While Mike Causey is away, please enjoy this column which originally published March 22, 2022.
Thanks to the New Normal — a hot and highly visible European war and record inflation — lots of long-time feds have gotta be saying what-am-I-doing here? Especially those people who, after two years working from home, are now being ordered back to the office. Many are likely reading the headlines and crunching numbers: It is better to be retired from the government than to keep working for it?
More than 70% of the federal workforce is age 40. In the private sector only 54% are that age or older. With so many retirement-eligible, many are likely crunching the numbers to decide if it is better to be retired from government than working for it. Both financially and emotionally. Tens of thousands of federal and postal workers could retire tomorrow on full benefits! Working longer always means more money earned in salary. At a larger starting annuity when they do retire. But is it worth it? Especially at a time like this when inflation is at a 40 year high. And cost of living adjustments for federal retirees are double those of pay raises for workers. In January of this year CSRS retirees got a 5.9% COLA. FERS retirees got 4.9%. The 2022 pay raise for white collar civil servants at Defense, HHS, IRS and other agencies was 2.7%. It is almost certain that the 2023 COLA, for those who are retired or retire in time, will be larger. Probably much larger than the 2023 pay pay raise. Maybe twice as big!
All of the above are food for thought both for the growing number of retirement eligible feds and tens of thousands of younger employees who are stuck on the promotion ladder. If there is a surge in retirements — especially at places like Defense, the IRS, FAA, Homeland Security and the Social Security Administration — that could create tens of thousands of higher paid vacancies. Social Security has already begun rehiring retired employees to help with its pandemic-induced backlog. The same for the IRS.
Self-appointed experts have been predicting a tidal wave of government retirements, a “tsunami,” since the late 1990s. While the numbers were on their side, the mass exodus didn’t happen. Still hasn’t. On the plus side the government is an excellent employer in many regards. Federal workers got pay raises of 2.5% and 2.9% during the downturn, while non-feds were being fired or taking salary cuts (of 5-25%) or lost employer-matches to their 401k plan to keep their companies afloat. And their reduced paychecks coming.

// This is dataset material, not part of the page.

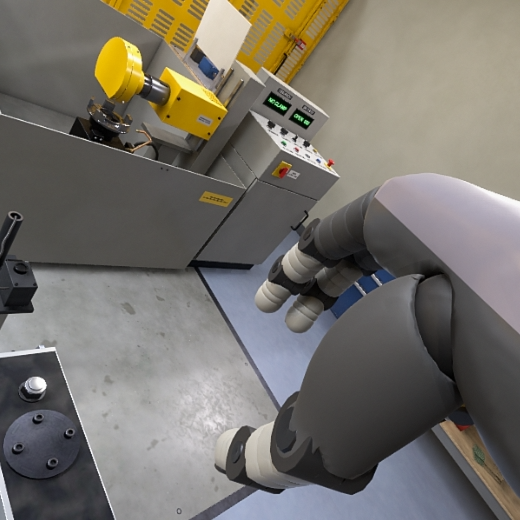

Given all that’s happening (and may be ahead), retirement has become a serious consideration. Each year, lots of retirement eligible workers look at the value of the coming pay raise vs. the retiree COLA and look for ways to get both. For many the plan is to retire at the end of the year and get both the full COLA on their starting annuity PLUS payment of their unused annual leave at the new higher January pay rate. Great in theory but not in action. Last week we ran a chart that shows the breakdown. What happens if feds retire early, mid-year or wait until November? What does that do to their first, January COLA?
Those who retired on or before December 2020 would have gotten the full January 2022 COLA of 5.9% or 4.9%. But if they waited until March 2021 their COLA would drop to 4.4% (CSRS) or 3.7% (FERS). Each month they delayed retirement would reduce their 2022 COLA. Those retiring as late as November got only 0.5% and 0.4% last January.